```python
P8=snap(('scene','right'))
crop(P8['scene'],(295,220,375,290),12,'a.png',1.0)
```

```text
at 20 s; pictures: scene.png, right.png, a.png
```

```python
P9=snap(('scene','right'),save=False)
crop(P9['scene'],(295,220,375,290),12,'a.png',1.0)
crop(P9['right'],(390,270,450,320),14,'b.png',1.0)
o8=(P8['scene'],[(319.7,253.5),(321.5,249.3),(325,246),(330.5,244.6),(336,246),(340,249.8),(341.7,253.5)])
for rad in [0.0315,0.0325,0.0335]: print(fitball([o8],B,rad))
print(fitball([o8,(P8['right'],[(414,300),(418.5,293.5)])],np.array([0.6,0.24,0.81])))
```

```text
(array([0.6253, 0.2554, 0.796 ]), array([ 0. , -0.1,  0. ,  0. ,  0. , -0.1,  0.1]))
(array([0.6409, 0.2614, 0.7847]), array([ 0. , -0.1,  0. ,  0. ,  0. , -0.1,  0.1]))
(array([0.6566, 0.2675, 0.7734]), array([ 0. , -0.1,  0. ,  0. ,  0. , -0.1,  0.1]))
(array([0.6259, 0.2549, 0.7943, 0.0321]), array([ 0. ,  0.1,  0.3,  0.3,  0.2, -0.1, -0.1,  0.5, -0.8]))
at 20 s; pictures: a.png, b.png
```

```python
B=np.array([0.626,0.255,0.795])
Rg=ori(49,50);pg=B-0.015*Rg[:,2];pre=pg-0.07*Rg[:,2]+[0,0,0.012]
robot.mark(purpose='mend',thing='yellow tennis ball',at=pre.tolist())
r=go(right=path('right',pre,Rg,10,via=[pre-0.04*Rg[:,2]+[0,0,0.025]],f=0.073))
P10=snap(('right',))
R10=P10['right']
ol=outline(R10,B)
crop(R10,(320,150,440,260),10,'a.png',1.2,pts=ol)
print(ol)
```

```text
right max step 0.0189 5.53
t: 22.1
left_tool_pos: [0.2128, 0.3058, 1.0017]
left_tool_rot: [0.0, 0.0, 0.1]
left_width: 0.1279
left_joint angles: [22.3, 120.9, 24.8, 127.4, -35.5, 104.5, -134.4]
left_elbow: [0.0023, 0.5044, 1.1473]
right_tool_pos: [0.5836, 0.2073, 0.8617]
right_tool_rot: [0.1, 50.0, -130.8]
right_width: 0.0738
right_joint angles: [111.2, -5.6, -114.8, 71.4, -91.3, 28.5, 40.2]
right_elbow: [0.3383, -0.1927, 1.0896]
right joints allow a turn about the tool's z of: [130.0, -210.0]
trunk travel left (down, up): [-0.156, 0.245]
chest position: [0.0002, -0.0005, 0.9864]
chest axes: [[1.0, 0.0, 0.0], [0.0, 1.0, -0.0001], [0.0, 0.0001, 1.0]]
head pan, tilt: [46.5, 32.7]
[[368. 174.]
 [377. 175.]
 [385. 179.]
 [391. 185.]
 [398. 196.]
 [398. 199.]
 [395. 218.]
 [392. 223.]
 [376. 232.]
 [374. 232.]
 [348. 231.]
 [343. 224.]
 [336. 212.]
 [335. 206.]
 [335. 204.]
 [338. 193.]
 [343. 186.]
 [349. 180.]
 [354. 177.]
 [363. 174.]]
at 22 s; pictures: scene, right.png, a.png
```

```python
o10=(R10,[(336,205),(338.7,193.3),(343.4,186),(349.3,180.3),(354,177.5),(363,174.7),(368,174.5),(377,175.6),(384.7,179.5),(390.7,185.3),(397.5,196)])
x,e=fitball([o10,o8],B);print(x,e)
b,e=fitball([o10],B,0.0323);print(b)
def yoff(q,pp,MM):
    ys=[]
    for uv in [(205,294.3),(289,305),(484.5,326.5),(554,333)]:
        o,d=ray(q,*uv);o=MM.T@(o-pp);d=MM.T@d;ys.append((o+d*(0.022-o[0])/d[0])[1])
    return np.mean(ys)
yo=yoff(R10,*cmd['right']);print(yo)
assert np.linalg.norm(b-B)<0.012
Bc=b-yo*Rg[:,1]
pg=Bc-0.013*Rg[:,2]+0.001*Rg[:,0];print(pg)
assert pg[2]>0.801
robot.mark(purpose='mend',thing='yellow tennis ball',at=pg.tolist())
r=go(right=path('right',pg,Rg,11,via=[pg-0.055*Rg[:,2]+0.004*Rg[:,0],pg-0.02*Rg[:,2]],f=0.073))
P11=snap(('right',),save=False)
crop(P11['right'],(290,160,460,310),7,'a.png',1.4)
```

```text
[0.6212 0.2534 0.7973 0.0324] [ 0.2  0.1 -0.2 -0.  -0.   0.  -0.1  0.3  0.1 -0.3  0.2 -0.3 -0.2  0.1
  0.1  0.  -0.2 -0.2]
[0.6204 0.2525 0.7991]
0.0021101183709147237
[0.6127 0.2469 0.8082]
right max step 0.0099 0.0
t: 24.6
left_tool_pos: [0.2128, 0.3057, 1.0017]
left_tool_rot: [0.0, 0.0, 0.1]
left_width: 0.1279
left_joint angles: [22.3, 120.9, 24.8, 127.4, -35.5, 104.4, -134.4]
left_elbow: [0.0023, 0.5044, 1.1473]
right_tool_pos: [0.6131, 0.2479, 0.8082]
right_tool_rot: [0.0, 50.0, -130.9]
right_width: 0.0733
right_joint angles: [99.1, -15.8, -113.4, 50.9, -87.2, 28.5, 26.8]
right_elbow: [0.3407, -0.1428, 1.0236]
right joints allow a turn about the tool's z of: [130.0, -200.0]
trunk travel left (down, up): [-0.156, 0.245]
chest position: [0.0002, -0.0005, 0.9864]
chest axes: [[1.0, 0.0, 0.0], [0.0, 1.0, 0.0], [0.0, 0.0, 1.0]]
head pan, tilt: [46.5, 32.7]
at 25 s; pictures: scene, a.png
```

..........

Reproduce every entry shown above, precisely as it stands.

```python
P8=snap(('scene','right'))
crop(P8['scene'],(295,220,375,290),12,'a.png',1.0)
```

```text
at 20 s; pictures: scene.png, right.png, a.png
```

```python
P9=snap(('scene','right'),save=False)
crop(P9['scene'],(295,220,375,290),12,'a.png',1.0)
crop(P9['right'],(390,270,450,320),14,'b.png',1.0)
o8=(P8['scene'],[(319.7,253.5),(321.5,249.3),(325,246),(330.5,244.6),(336,246),(340,249.8),(341.7,253.5)])
for rad in [0.0315,0.0325,0.0335]: print(fitball([o8],B,rad))
print(fitball([o8,(P8['right'],[(414,300),(418.5,293.5)])],np.array([0.6,0.24,0.81])))
```

```text
(array([0.6253, 0.2554, 0.796 ]), array([ 0. , -0.1,  0. ,  0. ,  0. , -0.1,  0.1]))
(array([0.6409, 0.2614, 0.7847]), array([ 0. , -0.1,  0. ,  0. ,  0. , -0.1,  0.1]))
(array([0.6566, 0.2675, 0.7734]), array([ 0. , -0.1,  0. ,  0. ,  0. , -0.1,  0.1]))
(array([0.6259, 0.2549, 0.7943, 0.0321]), array([ 0. ,  0.1,  0.3,  0.3,  0.2, -0.1, -0.1,  0.5, -0.8]))
at 20 s; pictures: a.png, b.png
```

```python
B=np.array([0.626,0.255,0.795])
Rg=ori(49,50);pg=B-0.015*Rg[:,2];pre=pg-0.07*Rg[:,2]+[0,0,0.012]
robot.mark(purpose='mend',thing='yellow tennis ball',at=pre.tolist())
r=go(right=path('right',pre,Rg,10,via=[pre-0.04*Rg[:,2]+[0,0,0.025]],f=0.073))
P10=snap(('right',))
R10=P10['right']
ol=outline(R10,B)
crop(R10,(320,150,440,260),10,'a.png',1.2,pts=ol)
print(ol)
```

```text
right max step 0.0189 5.53
t: 22.1
left_tool_pos: [0.2128, 0.3058, 1.0017]
left_tool_rot: [0.0, 0.0, 0.1]
left_width: 0.1279
left_joint angles: [22.3, 120.9, 24.8, 127.4, -35.5, 104.5, -134.4]
left_elbow: [0.0023, 0.5044, 1.1473]
right_tool_pos: [0.5836, 0.2073, 0.8617]
right_tool_rot: [0.1, 50.0, -130.8]
right_width: 0.0738
right_joint angles: [111.2, -5.6, -114.8, 71.4, -91.3, 28.5, 40.2]
right_elbow: [0.3383, -0.1927, 1.0896]
right joints allow a turn about the tool's z of: [130.0, -210.0]
trunk travel left (down, up): [-0.156, 0.245]
chest position: [0.0002, -0.0005, 0.9864]
chest axes: [[1.0, 0.0, 0.0], [0.0, 1.0, -0.0001], [0.0, 0.0001, 1.0]]
head pan, tilt: [46.5, 32.7]
[[368. 174.]
 [377. 175.]
 [385. 179.]
 [391. 185.]
 [398. 196.]
 [398. 199.]
 [395. 218.]
 [392. 223.]
 [376. 232.]
 [374. 232.]
 [348. 231.]
 [343. 224.]
 [336. 212.]
 [335. 206.]
 [335. 204.]
 [338. 193.]
 [343. 186.]
 [349. 180.]
 [354. 177.]
 [363. 174.]]
at 22 s; pictures: scene, right.png, a.png
```

```python
o10=(R10,[(336,205),(338.7,193.3),(343.4,186),(349.3,180.3),(354,177.5),(363,174.7),(368,174.5),(377,175.6),(384.7,179.5),(390.7,185.3),(397.5,196)])
x,e=fitball([o10,o8],B);print(x,e)
b,e=fitball([o10],B,0.0323);print(b)
def yoff(q,pp,MM):
    ys=[]
    for uv in [(205,294.3),(289,305),(484.5,326.5),(554,333)]:
        o,d=ray(q,*uv);o=MM.T@(o-pp);d=MM.T@d;ys.append((o+d*(0.022-o[0])/d[0])[1])
    return np.mean(ys)
yo=yoff(R10,*cmd['right']);print(yo)
assert np.linalg.norm(b-B)<0.012
Bc=b-yo*Rg[:,1]
pg=Bc-0.013*Rg[:,2]+0.001*Rg[:,0];print(pg)
assert pg[2]>0.801
robot.mark(purpose='mend',thing='yellow tennis ball',at=pg.tolist())
r=go(right=path('right',pg,Rg,11,via=[pg-0.055*Rg[:,2]+0.004*Rg[:,0],pg-0.02*Rg[:,2]],f=0.073))
P11=snap(('right',),save=False)
crop(P11['right'],(290,160,460,310),7,'a.png',1.4)
```

```text
[0.6212 0.2534 0.7973 0.0324] [ 0.2  0.1 -0.2 -0.  -0.   0.  -0.1  0.3  0.1 -0.3  0.2 -0.3 -0.2  0.1
  0.1  0.  -0.2 -0.2]
[0.6204 0.2525 0.7991]
0.0021101183709147237
[0.6127 0.2469 0.8082]
right max step 0.0099 0.0
t: 24.6
left_tool_pos: [0.2128, 0.3057, 1.0017]
left_tool_rot: [0.0, 0.0, 0.1]
left_width: 0.1279
left_joint angles: [22.3, 120.9, 24.8, 127.4, -35.5, 104.4, -134.4]
left_elbow: [0.0023, 0.5044, 1.1473]
right_tool_pos: [0.6131, 0.2479, 0.8082]
right_tool_rot: [0.0, 50.0, -130.9]
right_width: 0.0733
right_joint angles: [99.1, -15.8, -113.4, 50.9, -87.2, 28.5, 26.8]
right_elbow: [0.3407, -0.1428, 1.0236]
right joints allow a turn about the tool's z of: [130.0, -200.0]
trunk travel left (down, up): [-0.156, 0.245]
chest position: [0.0002, -0.0005, 0.9864]
chest axes: [[1.0, 0.0, 0.0], [0.0, 1.0, 0.0], [0.0, 0.0, 1.0]]
head pan, tilt: [46.5, 32.7]
at 25 s; pictures: scene, a.png
```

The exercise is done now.